Fenomena calon tunggal lawan kolom kosong tidak sehat bagi politik di Indonesia.

Rep: Adinda Pryanka/ Red: Andri Saubani
Pengamat politik dari LIPI, Syamsudin Haris
Pengamat politik dari LIPI, Syamsudin Haris

REPUBLIKA.CO.ID, JAKARTA -- Peneliti Senior LIPI sekaligus Dewan Pengawas Asosiasi Ilmu Politik Indonesia (AIPI) Syamsuddin Harris menilai, ada tiga faktor penyebab munculnya fenomena pasangan calon (paslon) tunggal dalam Pemilihan Kepala Daerah (Pilkada) 2018. Salah satunya, regulasi yang membatasi munculnya pasangan calon kepala daerah.

Syamsuddin merekomendasikan pembenahan kembali atas Undang-undang Pilkada. Salah satunya untuk poin terkait persyaratan pengajuan pasangan calon yang saat ini membutuhkan 20 persen kursi dari partai politik pendukung dan pengusung.

"Itu hal sulit. Untuk calon independen-pun jauh lebih sulit karena harus memiliki syarat dukungan 6,5 sampai 10 persen DPT (Daftar Pemilih Tetap)," tuturnya dalam diskusi media Evaluasi Pilkada Serentak 2018 di Senayan, Jakarta Pusat Senin (2/7).

Faktor penyebab kedua adalah semakin mahalnya mahar politik dalam pilkada. Syamsuddin memberikan contoh kasus La Nyalla Mahamud Mattalitti yang gagal maju sebagai gubernur Jawa Timur karena diminta mahar Rp 10 miliar.

Dedi Mulyadi yang masuk ke Pilkada Jabar pun dikabarkan ‘ditagih’ jumlah sama. Meskipun, ia sudah memiliki jabatan di DPD Golkar setempat.

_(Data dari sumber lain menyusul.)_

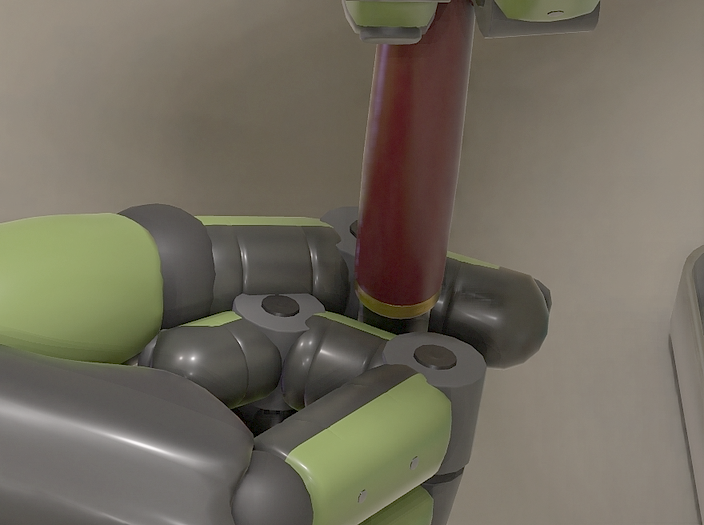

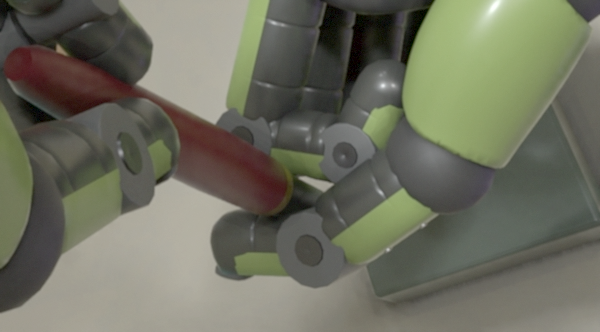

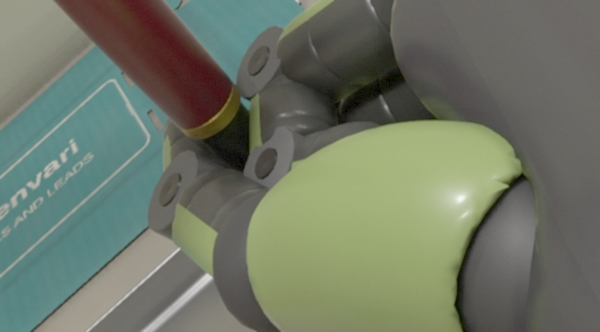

Syamsuddin menilai, permintaan mahar yang semakin mahal merupakan sebuah tindakan konyol. Dampaknya, tidak sedikit kader partai yang kian enggan maju ke kontestasi pilkada. Fenonema ini sekaligus mengindikasikan bahwa biaya perahu atau pengusungan begitu mahal.

Faktor penyebab lainnya yakni kegagalan kaderisasi partai politik yang seharusnya menjadi basis seleksi pejabat publik. Tapi, fungsi ini tidak terjadi. "Parpol cenderung hanya menunggu siapa yang datang membawa kantong berisi uang, sehingga Pilkada dipandang sebagai panen lima tahunan," ucap Syamsuddin.

Tiga faktor ini berdampak pada dua hal yang lain. Pertama, munculnya oligarki pencalonan dalam proses kaderisasi sebagaimana yang terlihat di Pilkada Kota Makassar. Menurut Syamsuddin, tidak ada kesempatan bagi tokoh yang layak atau dianggap mampu dan berniat maju untuk bersaing.

Hal berikutnya, fenomena calon tunggal di pilkada bukanlah sesuatu yang sehat bagi demokrasi Indonesia. Apabila dibiarkan terus menerus, sistem demokrasi harus kembali dipertanyakan.

"Oleh karena itu, regulasi pilkada urgent dipertimbangkan sebelum pilkada lagi pada 2020 dan pilkada yang serentak dengan pilpres pada 2024," ujar Syamsuddin.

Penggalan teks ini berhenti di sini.